Depuis ce matin, un copain moniteur de ski s’arrache les cheveux. La France a annoncé, jeudi 16 décembre, la fermeture de ses frontières avec le Royaume-Uni le 18 décembre. Les stations de Tarentaise (Savoie) mais aussi nombre de stations de Haute-Savoie (Chamonix, Châtel, Le Grand Bornand…) enregistrent de nombreuses annulations de sujets britanniques qui ne peuvent plus venir en France, sauf motif impérieux, et le ski n’en est pas un. Le copain est moniteur dans les Trois Vallées, en Tarentaise, là où certains restaus peuvent servir des plats de fruits de mer à 99 € contenant des crevettes, des huîtres, des langoustines… et des coquilles St-Jacques avec seulement les coquilles (véridique). Amer, il avait déjà fait une croix sur ses clientèles russe et israëlienne, qui ont déserté les Alpes depuis le début du Covid. C’est au tour des Anglais de passer à la trappe.

©Les Bronzés

Ce n’est sûrement qu’une question de semaines avant que l’expansion du variant Omicron qui affecte la Grande Bretagne ne se poursuive sur le continent européen. On peut également se souvenir que la sortie de la Grande Bretagne de l’Union Européenne ne date pas d’hier. Outre « l’impératif sanitaire », il ne fallait pas être devin pour comprendre que M. Macron ne ferait pas de cadeau à un pays qui a systématiquement contré ou mis des bâtons dans les roues de la France depuis quelques mois.

Mais dans la tête de certains irréductibles montagnards, et dans celle des Britanniques eux-mêmes, les Anglais devaient venir, c’était sûr. Selon Domaines Skiables de France, ils représentent, 10 à 15% de la clientèle. Mais cette absence de « seulement » 10 à 15% cache d’énormes disparités : en Tarentaise et en Haute-Savoie ce chiffre atteint 30%, voire, dans des cas particuliers comme Val d’Isère, 50%. Val d’Isère où le directeur général de l’OT Christophe Lavaut s’insurge, affirmant, en colère : « le manque à gagner va être phénoménal, c’est toute la balance économique de la station qui est en danger. »

Le manque à gagner va être phénoménal. Christophe Lavaut, Val d’isère

Refrain identique chez les élus. Le sénateur de Haute-Savoie (LR), Cyril Pellevat, « demande à ce que, comme l’année dernière, dans les communes classées en zone de montagne, des aides soient mises en place pour les acteurs économiques qui subiraient de trop fortes pertes de chiffre d’affaires du fait de cette décision compte-tenu de l’impact que celle-ci aura sur plusieurs stations de ski », avec l’appui de maires comme Nicolas Rubin, maire de Châtel. Le député de la Savoie, Vincent Rolland, « demande au gouvernement de mettre en place des dispositifs de compensation afin de limiter les conséquences économiques de ces décisions. »

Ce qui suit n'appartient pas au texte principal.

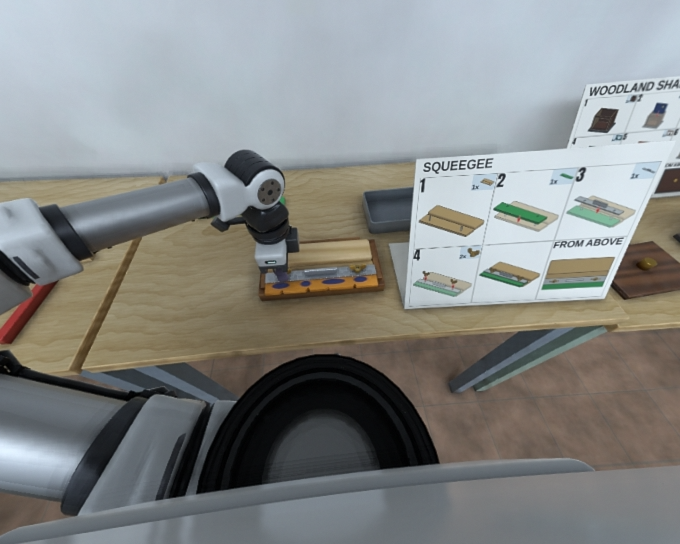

Au lieu d’affréter des trains Eurostar et TGV depuis Londres qu’ils doivent aujourd’hui annuler en catastrophe, les acteurs de la montagne de Savoie et de Haute-Savoie auraient pu réfléchir, après une saison off, à motiver la clientèle française. Les Français qui font du ski sont moins nombreux année après année. Parce que le ski est trop cher. Le prix du forfait est un tabou, alors que les impôts viennent de déclarer illégaux les forfaits à tarif réduit ou gratuits pour les élus, les résidents ou les clubs. Le fisc pointe du doigt ces avantages en nature et la rupture d’égalité de traitement des usagers devant le service public. Mais tant que les clients payent plein pot…

Privatisation des bénéfices et mutualisation des pertes as usual.

Élevé, le prix des forfait est un frein pour la clientèle française. Ce prix est validé par des maires à la tête des syndicats mixtes, qui justifient ces tarifs élevés et/ou l’augmentation sans fin des forfaits par les investissements qu’ils font dans les stations. Sans doute faut-il réfléchir à mieux doser les investissements pour pouvoir réduire les coûts – et par ailleurs aller dans le sens du changement climatique, malgré ce début d’hiver généreux en neige.*

Ensuite, il s’agit de collectivement faire cesser ce qui devient gros comme une maison avec le Covid, à savoir la privatisation des bénéfices et la mutualisation des pertes, et que les élus cités plus haut s’en souviennent. Sans doute faudrait-il réfléchir, enfin, à donner le goût de la montagne hivernale, d’abord, et celui du ski, ensuite, aux Français. Et le copain moniteur pourra bosser.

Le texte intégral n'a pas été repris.